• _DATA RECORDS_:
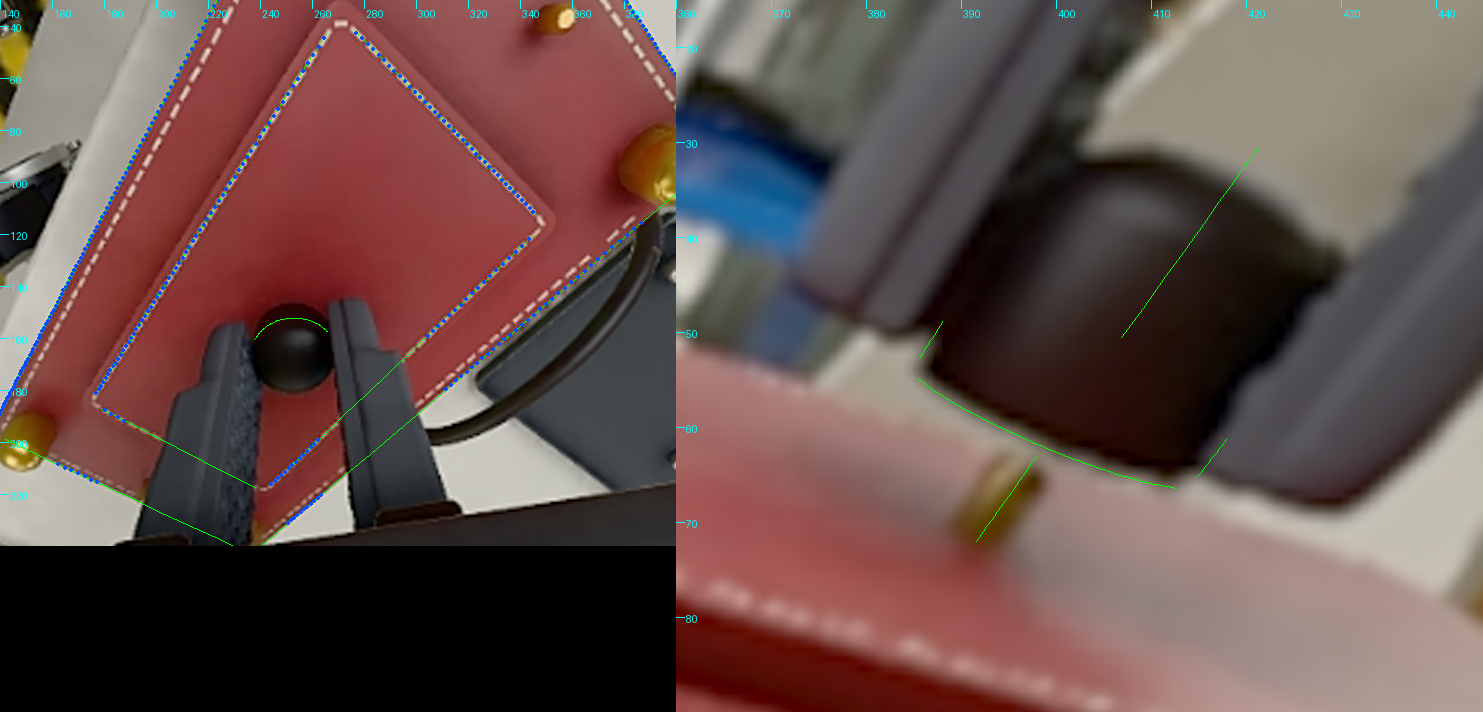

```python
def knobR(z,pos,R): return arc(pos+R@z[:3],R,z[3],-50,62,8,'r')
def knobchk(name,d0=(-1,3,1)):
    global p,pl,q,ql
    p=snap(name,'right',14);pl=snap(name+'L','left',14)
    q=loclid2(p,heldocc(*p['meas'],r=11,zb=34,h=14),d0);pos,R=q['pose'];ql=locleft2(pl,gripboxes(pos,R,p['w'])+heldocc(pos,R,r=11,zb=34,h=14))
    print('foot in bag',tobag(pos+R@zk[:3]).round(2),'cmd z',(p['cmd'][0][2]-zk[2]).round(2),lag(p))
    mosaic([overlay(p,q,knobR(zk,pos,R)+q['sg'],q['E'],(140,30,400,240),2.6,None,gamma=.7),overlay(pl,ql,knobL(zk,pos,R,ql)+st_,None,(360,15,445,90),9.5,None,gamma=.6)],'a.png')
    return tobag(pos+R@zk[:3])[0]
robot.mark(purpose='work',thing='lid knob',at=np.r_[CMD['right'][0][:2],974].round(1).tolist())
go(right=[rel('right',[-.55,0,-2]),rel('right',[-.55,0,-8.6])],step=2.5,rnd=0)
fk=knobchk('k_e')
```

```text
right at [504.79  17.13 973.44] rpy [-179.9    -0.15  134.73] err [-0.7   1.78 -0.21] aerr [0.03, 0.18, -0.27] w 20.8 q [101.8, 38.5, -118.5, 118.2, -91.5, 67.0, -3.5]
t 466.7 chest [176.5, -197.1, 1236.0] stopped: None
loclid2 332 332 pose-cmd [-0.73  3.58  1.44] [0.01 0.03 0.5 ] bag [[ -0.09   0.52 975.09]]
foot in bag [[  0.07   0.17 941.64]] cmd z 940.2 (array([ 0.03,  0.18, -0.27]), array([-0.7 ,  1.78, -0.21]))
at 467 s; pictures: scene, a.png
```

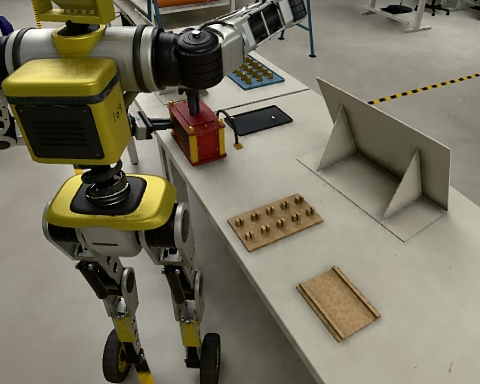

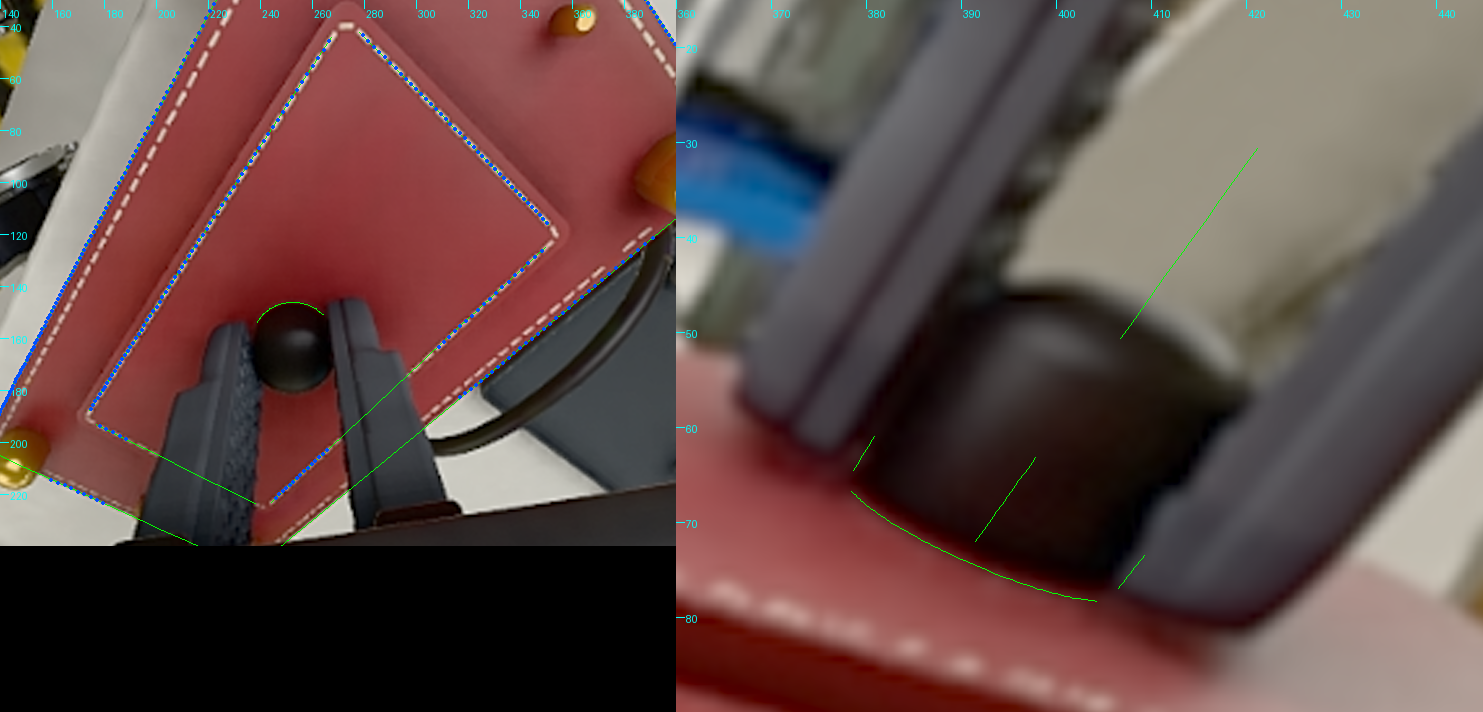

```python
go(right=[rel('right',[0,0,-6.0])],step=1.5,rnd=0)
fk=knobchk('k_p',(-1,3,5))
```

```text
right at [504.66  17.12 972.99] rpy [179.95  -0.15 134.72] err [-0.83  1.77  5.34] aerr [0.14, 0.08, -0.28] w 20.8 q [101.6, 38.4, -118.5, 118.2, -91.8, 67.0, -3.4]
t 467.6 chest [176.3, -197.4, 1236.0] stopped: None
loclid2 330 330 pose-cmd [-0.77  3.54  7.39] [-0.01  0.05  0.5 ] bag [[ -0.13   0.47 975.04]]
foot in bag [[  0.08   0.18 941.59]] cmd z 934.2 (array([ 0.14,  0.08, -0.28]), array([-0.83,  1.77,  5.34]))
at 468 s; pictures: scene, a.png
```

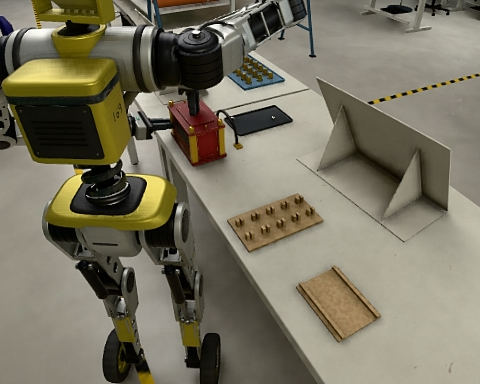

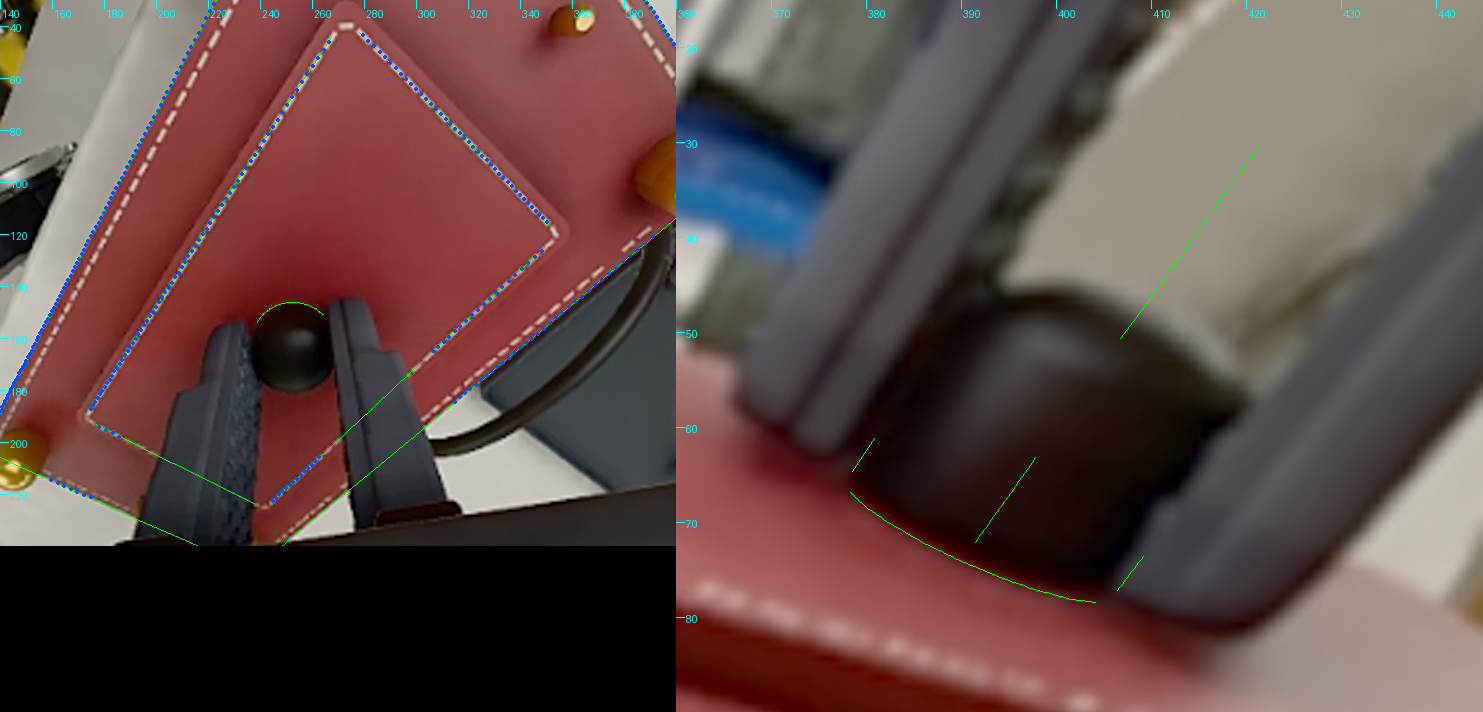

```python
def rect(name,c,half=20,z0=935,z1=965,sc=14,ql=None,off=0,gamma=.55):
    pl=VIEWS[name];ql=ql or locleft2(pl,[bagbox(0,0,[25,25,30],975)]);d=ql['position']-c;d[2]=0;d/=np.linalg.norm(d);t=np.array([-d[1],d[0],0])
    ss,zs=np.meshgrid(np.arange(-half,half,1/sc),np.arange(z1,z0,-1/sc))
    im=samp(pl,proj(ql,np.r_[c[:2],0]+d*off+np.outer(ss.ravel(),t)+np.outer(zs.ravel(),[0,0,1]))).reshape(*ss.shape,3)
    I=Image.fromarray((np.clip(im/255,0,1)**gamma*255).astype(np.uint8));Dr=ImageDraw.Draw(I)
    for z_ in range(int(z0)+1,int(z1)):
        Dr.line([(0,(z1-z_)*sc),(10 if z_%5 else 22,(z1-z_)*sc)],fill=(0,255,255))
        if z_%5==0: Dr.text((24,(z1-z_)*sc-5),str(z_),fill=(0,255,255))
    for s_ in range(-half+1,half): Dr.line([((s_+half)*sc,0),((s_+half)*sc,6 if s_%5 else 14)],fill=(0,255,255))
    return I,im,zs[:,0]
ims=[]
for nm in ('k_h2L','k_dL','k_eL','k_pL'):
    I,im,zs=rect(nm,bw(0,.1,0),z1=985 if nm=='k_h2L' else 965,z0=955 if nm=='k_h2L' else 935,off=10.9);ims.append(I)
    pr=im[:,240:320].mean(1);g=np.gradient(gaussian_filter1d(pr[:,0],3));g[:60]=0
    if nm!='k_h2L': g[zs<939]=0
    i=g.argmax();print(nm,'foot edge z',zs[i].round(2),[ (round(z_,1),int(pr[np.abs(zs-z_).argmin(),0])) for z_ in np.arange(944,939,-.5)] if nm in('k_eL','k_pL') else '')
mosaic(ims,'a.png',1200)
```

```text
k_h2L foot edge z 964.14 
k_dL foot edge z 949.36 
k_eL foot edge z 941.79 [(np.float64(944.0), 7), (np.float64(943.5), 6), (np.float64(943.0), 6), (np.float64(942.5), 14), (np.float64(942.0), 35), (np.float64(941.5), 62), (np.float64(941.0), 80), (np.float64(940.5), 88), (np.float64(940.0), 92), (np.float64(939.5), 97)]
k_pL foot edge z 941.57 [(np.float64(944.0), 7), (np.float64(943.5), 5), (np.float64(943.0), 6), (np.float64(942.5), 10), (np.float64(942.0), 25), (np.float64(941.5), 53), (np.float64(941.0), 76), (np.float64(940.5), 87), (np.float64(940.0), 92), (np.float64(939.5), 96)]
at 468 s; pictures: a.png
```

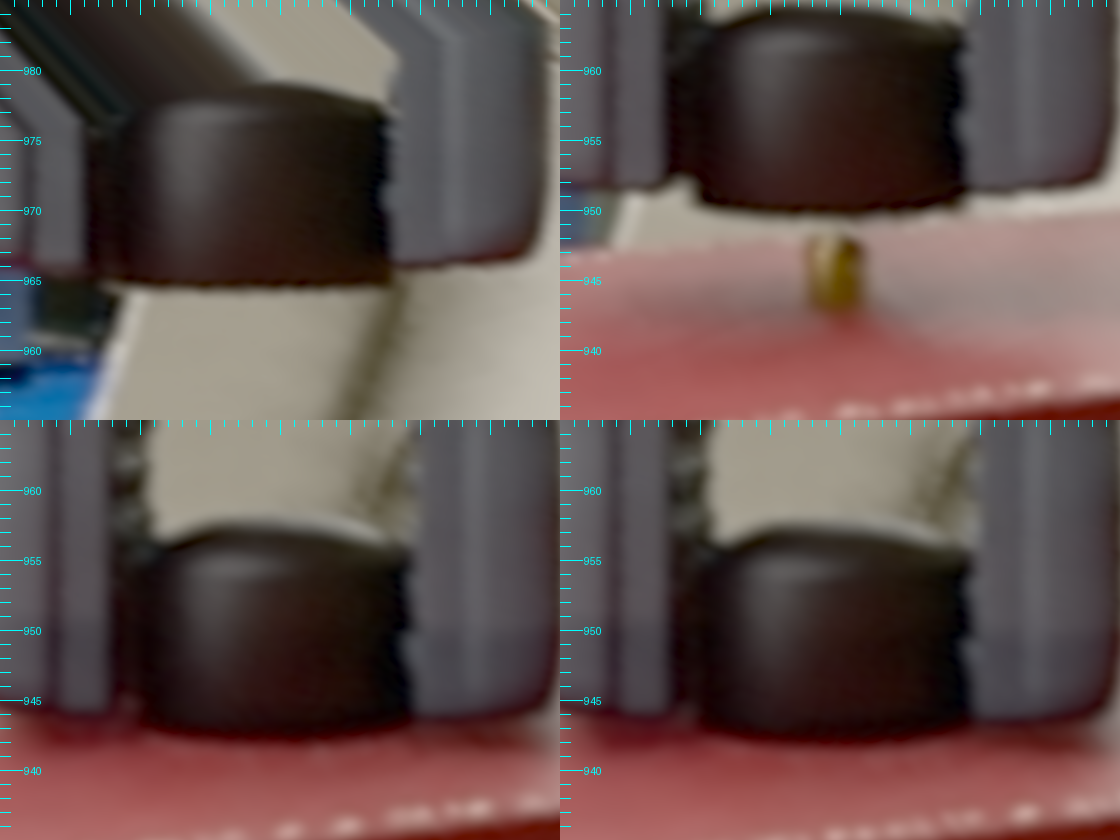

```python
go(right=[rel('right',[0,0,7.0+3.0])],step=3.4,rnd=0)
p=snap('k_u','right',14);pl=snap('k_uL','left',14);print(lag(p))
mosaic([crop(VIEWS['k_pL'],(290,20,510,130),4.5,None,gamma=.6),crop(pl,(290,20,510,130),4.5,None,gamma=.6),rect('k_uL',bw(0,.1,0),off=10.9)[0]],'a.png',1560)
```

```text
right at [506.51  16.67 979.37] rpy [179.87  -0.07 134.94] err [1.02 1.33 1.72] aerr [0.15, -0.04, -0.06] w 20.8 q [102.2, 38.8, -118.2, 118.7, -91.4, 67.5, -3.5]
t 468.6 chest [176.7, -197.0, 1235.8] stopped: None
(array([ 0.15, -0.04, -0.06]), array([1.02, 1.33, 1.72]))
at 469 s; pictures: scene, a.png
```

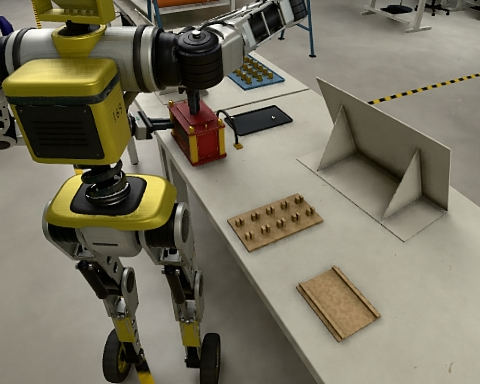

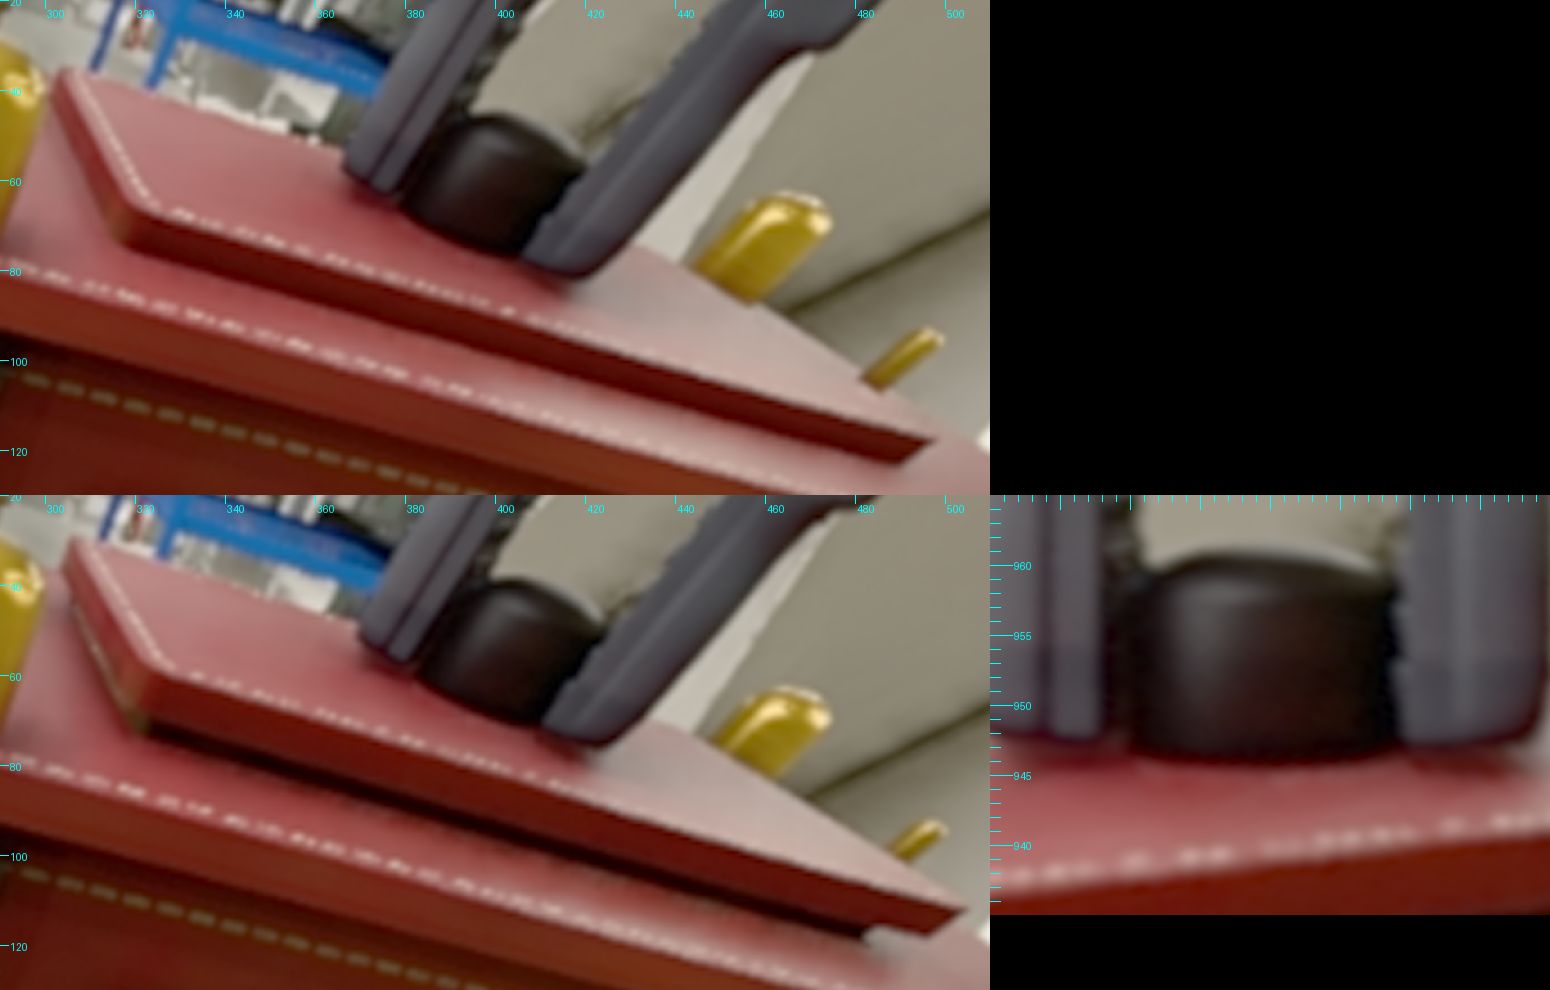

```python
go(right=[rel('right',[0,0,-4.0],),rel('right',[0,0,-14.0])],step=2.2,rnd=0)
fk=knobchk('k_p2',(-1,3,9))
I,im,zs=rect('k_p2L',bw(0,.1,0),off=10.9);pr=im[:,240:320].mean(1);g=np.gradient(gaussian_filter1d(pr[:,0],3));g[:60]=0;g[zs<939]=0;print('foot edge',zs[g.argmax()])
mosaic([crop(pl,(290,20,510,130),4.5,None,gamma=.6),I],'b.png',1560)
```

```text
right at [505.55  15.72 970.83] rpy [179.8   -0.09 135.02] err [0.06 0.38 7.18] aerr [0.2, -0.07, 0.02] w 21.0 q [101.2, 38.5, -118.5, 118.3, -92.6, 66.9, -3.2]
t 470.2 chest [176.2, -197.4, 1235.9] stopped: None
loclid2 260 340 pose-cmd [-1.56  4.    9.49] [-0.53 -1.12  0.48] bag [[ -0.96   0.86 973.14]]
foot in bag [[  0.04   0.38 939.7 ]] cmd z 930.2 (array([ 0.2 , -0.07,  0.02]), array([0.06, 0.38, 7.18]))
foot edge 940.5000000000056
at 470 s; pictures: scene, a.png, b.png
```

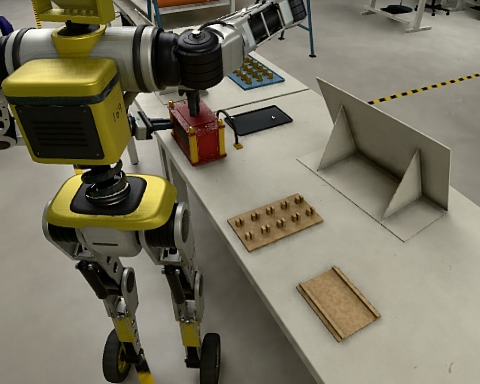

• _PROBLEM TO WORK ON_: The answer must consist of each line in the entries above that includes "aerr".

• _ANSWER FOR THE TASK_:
right at [504.79  17.13 973.44] rpy [-179.9    -0.15  134.73] err [-0.7   1.78 -0.21] aerr [0.03, 0.18, -0.27] w 20.8 q [101.8, 38.5, -118.5, 118.2, -91.5, 67.0, -3.5]
right at [504.66  17.12 972.99] rpy [179.95  -0.15 134.72] err [-0.83  1.77  5.34] aerr [0.14, 0.08, -0.28] w 20.8 q [101.6, 38.4, -118.5, 118.2, -91.8, 67.0, -3.4]
right at [506.51  16.67 979.37] rpy [179.87  -0.07 134.94] err [1.02 1.33 1.72] aerr [0.15, -0.04, -0.06] w 20.8 q [102.2, 38.8, -118.2, 118.7, -91.4, 67.5, -3.5]
right at [505.55  15.72 970.83] rpy [179.8   -0.09 135.02] err [0.06 0.38 7.18] aerr [0.2, -0.07, 0.02] w 21.0 q [101.2, 38.5, -118.5, 118.3, -92.6, 66.9, -3.2]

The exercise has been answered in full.